— Не уверен, — возразил рыцарь. — Насколько я знаю, когда король слабовольный или разумом недужный на престол восходит, панство обычно жиреть начинает. А ты что-то про смерть лютую… От обжорства не иначе?
— Ишь, как заговорил! — восхитился разбойник. — Ты ж сам из панов! Или нет?
— Из панов. Но мы в Чечевичах больше не за богатством гонялись, а за славой воинской. Это князья познатнее так и норовят от королевства куски послаще откусить, прожевать и сглотнуть.
— Вона как! Что ж, сладкая бузина! Не ошибся я в тебе, пан рыцарь. Именно такие люди мне нужны сейчас. Да и в будущем без них не обойтись. Скажу тебе, положа руку на сердце.

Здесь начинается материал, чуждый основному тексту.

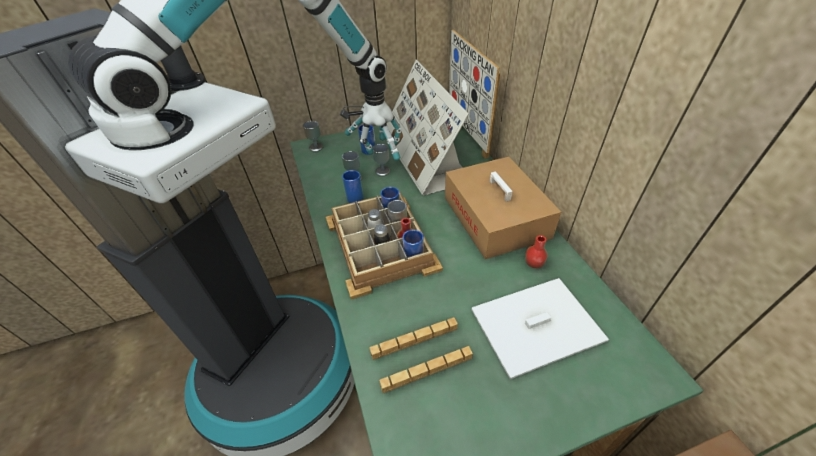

Честно, как товарищу и побратиму скажу… — Годимир почувствовал, что глаза начинают округляться и вылезать из орбит от неожиданно проникновенных речей разбойника, о жестокости которого он наслушался немало и никакой приязни не испытывал, да и испытывать не мог. — Скажу всю правду, сладкая бузина. Панство в Заречье тоже не привыкло с торговли и ростовщичества богатеть. Тут каждый меч на счету. Ты не сожрешь соседа, так сосед тебя сожрет. А с таким королем, как Сдемил — сынок Кременя, королевство зимы не переживет. Набегут соседушки, разнесут по бревнышкам, как избушку, землицу и кметей поделят. Нельзя юродивого к власти допускать, сладкая бузина. В церковь, в монастырь — пожалуйста. А к короне — никак нельзя. Потому свое же панство не примет Сдемила на троне. А других детей у Кременя нет. Не сподобил Господь. Даже ни с какой кухаркой ублюдка не прижил. Зато есть у короля Кременя, сладкая бузина, племянница, звездочка моя. По праву майората она самая близкая наследница.
— А королева? — спросил Годимир. — Или Кремень тоже вдовый? Все короли у вас вдовцы, что ли?

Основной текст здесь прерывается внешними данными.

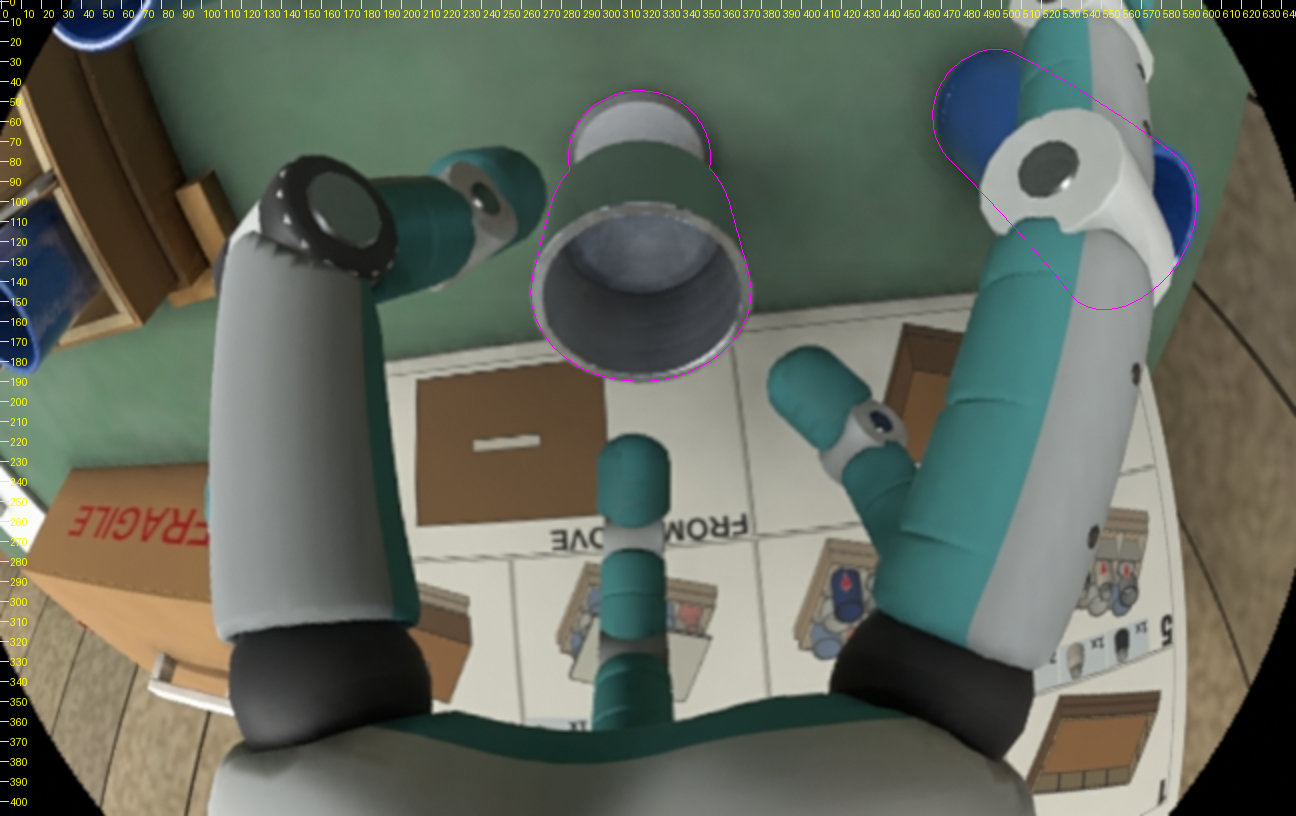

— Не вдовый! — ответила вместо Сыдора Аделия. — Только супруга его пришлая. С севера. Аж из-под Дыбще коряга мореная приехала. Кто с ней считаться будет.
— Ну… — Словинец развел руками. — У вас уже все продумано. И не скажешь ничего супротив…
— Это еще что! — снова начал горячо говорить разбойник. — Ломыши и Ошмяны объединим, вдвое сильнее, нежели любой сосед станем. Не мы их бояться будем, а они нас! Да еще с оружием мэтр Вукаш…
— Пан Сыдор, — решительно воспротивился излишней болтливости лесного молодца загорец. — Пан Сыдор, мы тут никак завтракать собрались?
— Само собой, сладкая бузина!
— Так давай еще по одной и за ложки возьмемся. А то кишки сводит. Того и гляди, громче нас кричать начнут.
Сыдор хэкнул, кивнул. Махнул рукой Будимилу.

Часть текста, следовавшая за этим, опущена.